Ignoring all that, you have yourself answered your own question, to why I want to perform reverse calculation: public key cryptography. Really, wouldn't that in itself be enough? Potential demostrated for +1000 digit RSA encryption or decryption, a couple of trillion times a second, and it would only a matter of enough basic components (cost would be n^2 relative to itself).

Only quantum logic/computers has shown the possiblity of performing anywhere near this potential, and this should still be theoretics, as it has never been shown to be effective on a scale needed.
Title: Re: Theoretically, what would you do?
Post by: Soul Surfer on 01/01/2006 16:37:10
As far as I can tell most of that tirade is total nonsence assembled from a few significant sounding words. Come back to reality. we are talking genuine science here.  If you want any attention you've got to explain your ideas clearly in terms that people can understand otherwise you're just included in my list of nutters.

Learn, create, test and tell
evolution rules in all things
God says so!
Title: Re: Theoretically, what would you do?
Post by: teki on 03/01/2006 20:08:25
Since you don't understand much of this, and it is established science ... there are piles of links, books, and other references to all this, then I am wasting my time. Be not mistaken, this is not nonsense or nutty stuff. Your lack of understanding is a testament of yourself, not me or the subjects at hand.

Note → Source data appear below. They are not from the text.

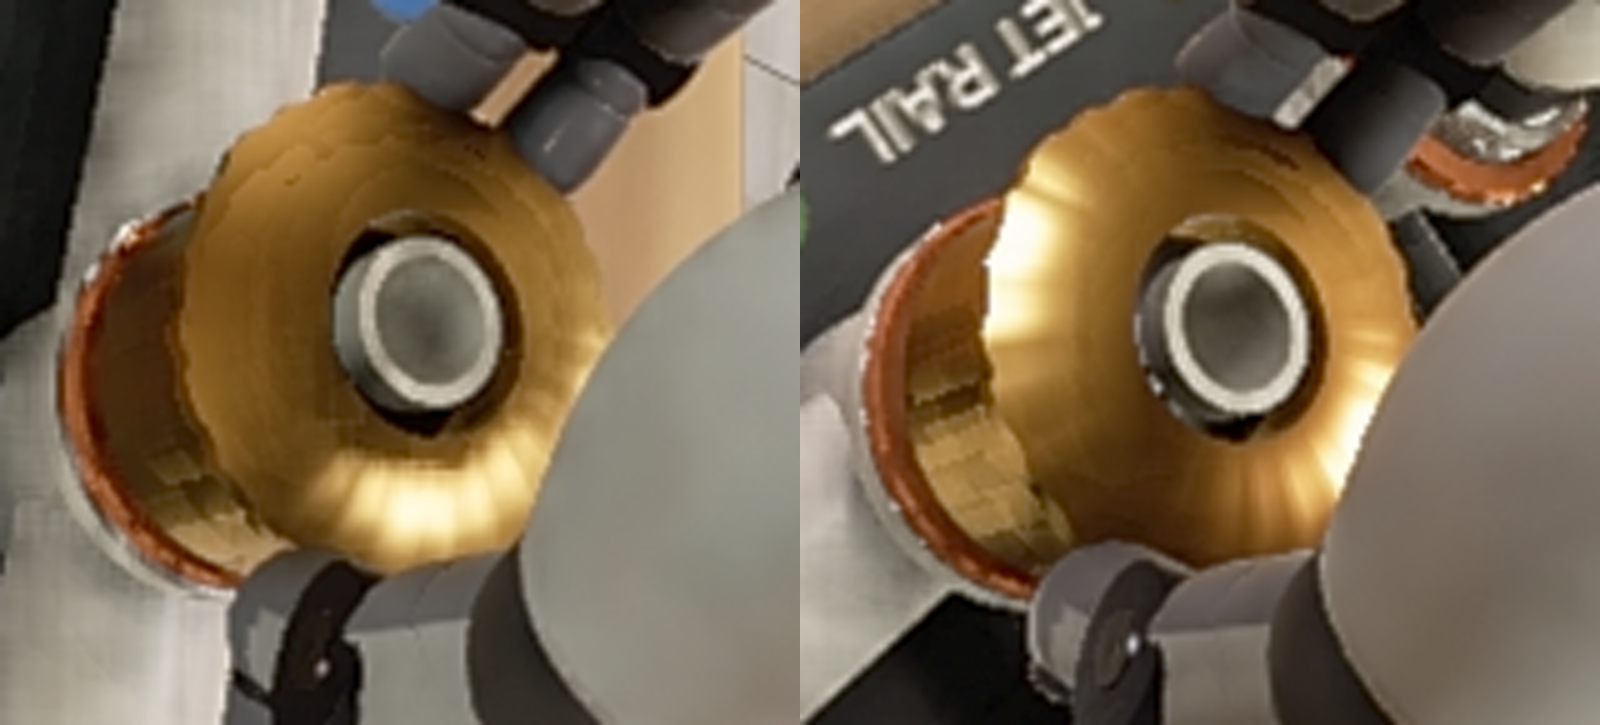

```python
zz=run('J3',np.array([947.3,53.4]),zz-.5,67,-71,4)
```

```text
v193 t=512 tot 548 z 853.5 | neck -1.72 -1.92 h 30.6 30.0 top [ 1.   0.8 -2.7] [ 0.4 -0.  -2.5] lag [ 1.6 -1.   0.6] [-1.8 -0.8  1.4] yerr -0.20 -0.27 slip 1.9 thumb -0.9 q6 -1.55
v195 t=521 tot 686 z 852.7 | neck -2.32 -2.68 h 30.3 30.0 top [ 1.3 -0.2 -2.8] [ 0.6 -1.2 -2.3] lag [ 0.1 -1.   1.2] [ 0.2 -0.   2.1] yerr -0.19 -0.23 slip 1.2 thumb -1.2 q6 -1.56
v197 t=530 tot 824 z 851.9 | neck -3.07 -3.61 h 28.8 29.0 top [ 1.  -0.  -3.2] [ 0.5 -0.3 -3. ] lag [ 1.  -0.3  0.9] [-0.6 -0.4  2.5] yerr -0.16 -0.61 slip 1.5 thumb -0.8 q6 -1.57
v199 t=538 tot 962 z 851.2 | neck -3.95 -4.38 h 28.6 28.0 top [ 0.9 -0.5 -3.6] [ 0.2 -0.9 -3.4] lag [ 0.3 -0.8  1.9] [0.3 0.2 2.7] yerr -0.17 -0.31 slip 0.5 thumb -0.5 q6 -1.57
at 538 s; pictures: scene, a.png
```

This is all theoretics, and I am very much "in reality". This has nothing to do with me personally, as I keep pointing out. You really shouldn't have wasted your time on all this, since you don't fundamentally understand what it is all about.

Your statements about quantum computing in another topic, is also testament to your ignorance about the basics of what all this is about.

My presence at this board has served its purpose perfectly. Thank you all for your time. Bye.